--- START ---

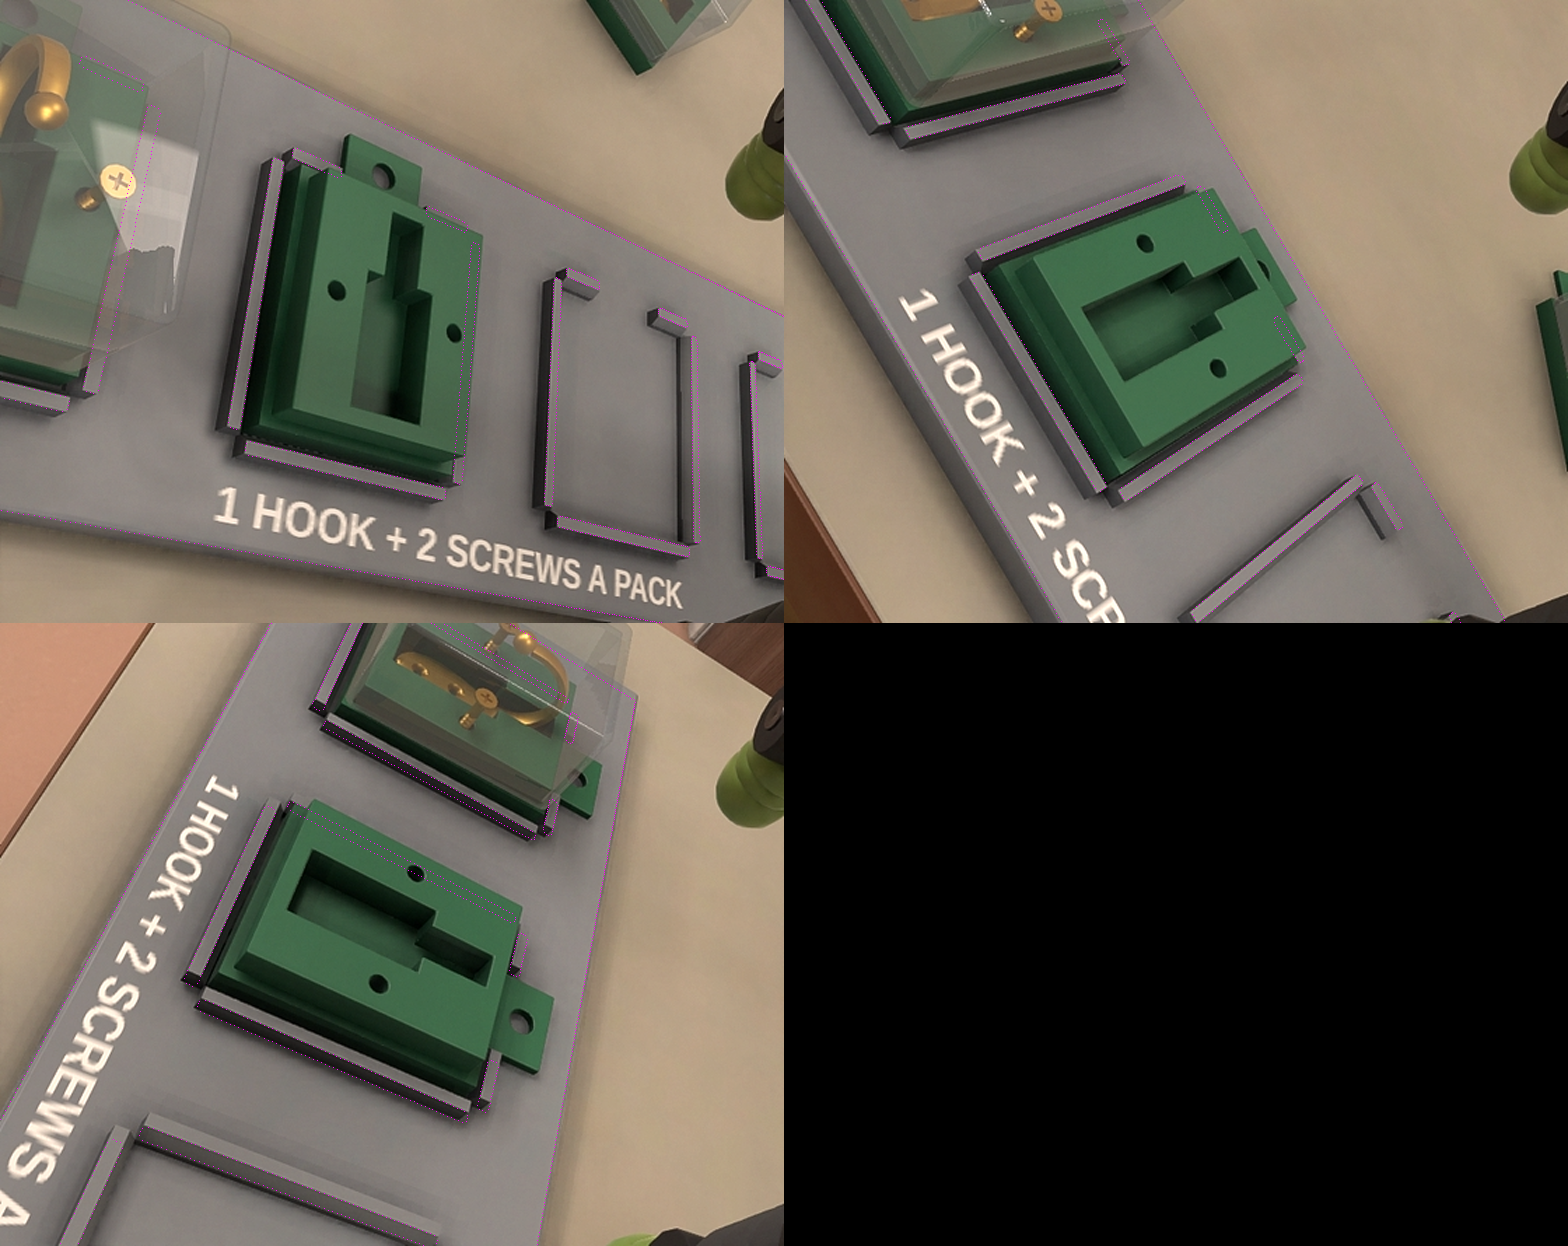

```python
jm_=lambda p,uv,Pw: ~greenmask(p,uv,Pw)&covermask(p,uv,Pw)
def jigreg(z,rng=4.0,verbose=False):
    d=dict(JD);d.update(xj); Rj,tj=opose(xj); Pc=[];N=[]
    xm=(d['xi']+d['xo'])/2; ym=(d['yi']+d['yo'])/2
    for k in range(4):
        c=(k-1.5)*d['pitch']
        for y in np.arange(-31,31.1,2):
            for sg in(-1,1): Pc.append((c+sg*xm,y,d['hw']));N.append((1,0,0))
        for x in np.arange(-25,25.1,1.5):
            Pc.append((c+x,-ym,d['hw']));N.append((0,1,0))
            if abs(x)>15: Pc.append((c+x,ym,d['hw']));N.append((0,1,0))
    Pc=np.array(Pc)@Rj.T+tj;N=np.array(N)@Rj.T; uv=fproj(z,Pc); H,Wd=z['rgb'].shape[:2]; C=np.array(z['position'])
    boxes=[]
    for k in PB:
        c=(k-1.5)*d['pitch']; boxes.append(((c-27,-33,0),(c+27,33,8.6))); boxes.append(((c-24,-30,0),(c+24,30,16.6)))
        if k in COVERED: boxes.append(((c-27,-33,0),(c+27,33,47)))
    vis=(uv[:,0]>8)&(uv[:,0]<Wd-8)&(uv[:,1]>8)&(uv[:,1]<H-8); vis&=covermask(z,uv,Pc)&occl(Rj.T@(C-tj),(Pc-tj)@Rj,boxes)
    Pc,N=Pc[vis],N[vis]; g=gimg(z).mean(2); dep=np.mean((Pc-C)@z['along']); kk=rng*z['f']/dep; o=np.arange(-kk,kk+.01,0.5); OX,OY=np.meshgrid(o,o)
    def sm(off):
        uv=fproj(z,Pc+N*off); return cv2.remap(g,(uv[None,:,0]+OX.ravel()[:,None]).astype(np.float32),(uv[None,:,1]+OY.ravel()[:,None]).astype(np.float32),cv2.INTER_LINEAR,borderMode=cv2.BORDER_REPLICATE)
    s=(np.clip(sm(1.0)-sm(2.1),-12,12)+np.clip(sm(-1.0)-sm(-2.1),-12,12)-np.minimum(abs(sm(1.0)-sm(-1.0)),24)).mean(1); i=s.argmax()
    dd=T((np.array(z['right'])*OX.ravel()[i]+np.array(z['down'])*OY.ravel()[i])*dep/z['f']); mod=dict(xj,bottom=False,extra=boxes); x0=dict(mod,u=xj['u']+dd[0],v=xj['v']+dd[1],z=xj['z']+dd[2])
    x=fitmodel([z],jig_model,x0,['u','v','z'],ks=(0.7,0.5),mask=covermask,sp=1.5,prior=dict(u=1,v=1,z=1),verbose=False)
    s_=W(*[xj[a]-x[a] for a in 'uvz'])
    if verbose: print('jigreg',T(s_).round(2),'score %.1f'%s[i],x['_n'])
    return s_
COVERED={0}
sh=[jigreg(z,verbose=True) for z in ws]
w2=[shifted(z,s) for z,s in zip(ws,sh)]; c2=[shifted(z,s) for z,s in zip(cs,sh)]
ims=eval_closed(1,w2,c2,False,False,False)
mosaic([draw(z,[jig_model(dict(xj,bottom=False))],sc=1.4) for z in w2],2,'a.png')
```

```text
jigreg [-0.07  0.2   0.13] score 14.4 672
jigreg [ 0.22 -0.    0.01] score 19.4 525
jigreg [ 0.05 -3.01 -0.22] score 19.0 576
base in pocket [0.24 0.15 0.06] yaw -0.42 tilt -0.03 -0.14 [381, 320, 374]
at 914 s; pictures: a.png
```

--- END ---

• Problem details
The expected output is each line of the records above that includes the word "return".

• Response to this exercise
        uv=fproj(z,Pc+N*off); return cv2.remap(g,(uv[None,:,0]+OX.ravel()[:,None]).astype(np.float32),(uv[None,:,1]+OY.ravel()[:,None]).astype(np.float32),cv2.INTER_LINEAR,borderMode=cv2.BORDER_REPLICATE)
    return s_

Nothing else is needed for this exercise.